3- Milyonlarca insanın geçim kaynaklarını iyileştirmek

•Lipton Sürdürülebilir Tarım Projesi kapsamında doğrudan ve tedarikçiler aracılığıyla toplamda 36.000 küçük ölçekli çiftçiye eğitim verildi. Tüm poşet çayların yüzde 100 sürdürülebilir, tüm çay fabrikalarının ise Yağmur Ormanları Birliği (Rainforest Alliance-RA) sertifikalı olması sağlandı. 2018 yılı itibarıyla üçüncü parti tedarikçilerden temin edilen çayların yüzde 99’unun RA sertifikalı olması sağlandı.

•Knorr’un 2012 yılında başlattığı Sürdürülebilir Tarım Programı ile bugüne kadar birlikte çalışılan 4.000 çiftçinin geleceğe dost tarım uygulamalarını hayata geçirmeleri sağlandı. Kurulan iş birlikleri sayesinde 9.000 çiftçi sürdürülebilir tarımı yaygınlaştırmak adına bilgilendirildi. Ürünlerde kullanılan 25 çeşit sebze ve baharatın yüzde 97’si, sürdürülebilir kaynaklardan elde edilmeye başlandı. Tedarik edilen domateslerin yüzde 100’ü geleceğe dost tarım yapılan tarlalardan sağlandı. 2018 yılında Ege Üniversitesi ve Doğal Hayatı Koruma Derneği-WWF iş birliğiyle ‘Toprağın verimliliğini artırma’ projesi hayata geçirildi.

•Tarımsal hammaddelerin yüzde 100’ü sürdürülebilir kaynaklardan temin edildi.

•Unilever Vakfı’nın desteğiyle Sürdürülebilir Kalkınma İçin Yenilikçi Çözümler Derneği’ne ait GelecekDaha.Net girişimiyle 2014 yılından bu yana Türkiye’nin dört bir yanındaki lise ve üniversite öğrencilerine online olarak ulaşılarak, profesyonel mesleki bilgi ve tecrübelerinin gelişimine katkıda bulunuluyor. 2017 yılı itibarıyla toplam 5.231 gence ulaşılarak, mentorluk ve beceri geliştirme eğitimleri verildi.

•2015’te başlatılan HeForShe kampanyasına 654 çalışan destek verdi. Toplumsal cinsiyet eşitliği ve kadının ekonomik güçlenmesi çerçevesinde Unilever’in ekosistemindeki 21 şirketle birlikte ‘Birlikte Güçlüyüz’ platformu kuruldu. Platformda yer alan tüm şirketler 2018 yılında Kadının Güçlenmesi Prensipleri iç değerlendirme sürecini tamamladı.

•Unilever’de direktör ve üstü seviyedeki kadın çalışan oranında yüzde 44,4, yönetim kurulu seviyesindeki kadın çalışan oranında ise yüzde 41,5’e ulaşıldı.

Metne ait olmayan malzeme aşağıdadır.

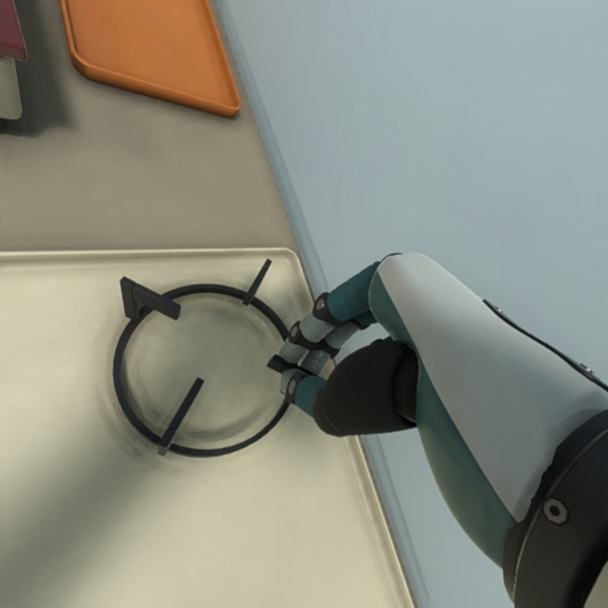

•Unilever Türkiye, farklı sektörlerden 25 şirketle Reklam Verenler Derneği çatısı altındaToplumsal Cinsiyet Eşitliği ilkelerinin reklam endüstrisinin kodu haline gelmesi için hayata geçen inisiyatife liderlik etti.

•‘Ben Algida’ projesiyle 71 gencin istihdama katılımı sağlandı.

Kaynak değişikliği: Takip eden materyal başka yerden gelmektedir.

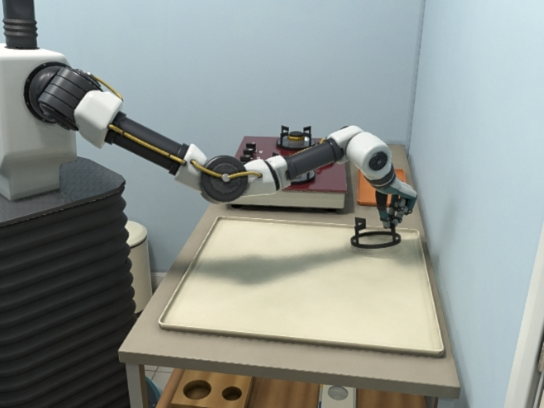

•2018 yılında Gelecek Daha.Net, Xynteo ve United Works iş birliğiyle hayata geçirilen Embark programıyla, toplam 200 Suriyeli gencin iş dünyası ile network kurması sağlandı. Nesiller ve kültürlerarası köprüler kurabilmek ve anlayış geliştirebilmek amacıyla gerçekleşen tersine mentörlük programından 28 genç mezun oldu. Embark, 2018 yılında gerçekleşen 1. Paris Barış Forumu kapsamında, dünya genelinde Değişim-Yaratan 116 program arasında yer aldı.

•1994’ten bu yana 420 kadına kişisel bakım ve daha iyi yıkama alışkanlıkları programında eğitimci eğitimleri verildi. Çalışanların sunduğu bu eğitimlerle 19.179.900 kişiye ulaşıldı.

•Unilever bünyesindeki sağlık ve esenlik programlarıyla 2.400 çalışana ulaşıldı.

Diğer…

•Unilever Türkiye, Bloomberg Businessweek ve Realta Danışmanlık tarafından 45.000’in üzerinde öğrenci ile gerçekleştirdiği araştırmada bir kez daha tüm sektörler arasında ve FMCG sektöründe Türkiye’nin en gözde çalışan markası seçildi.

•Unilever Türkiye Capital Dergisi’nin yürüttüğü araştırmada art arda 6. yılında da Türkiye’nin En Beğenilen Temizlik Ürünleri Sektör Birincisi olarak seçildi.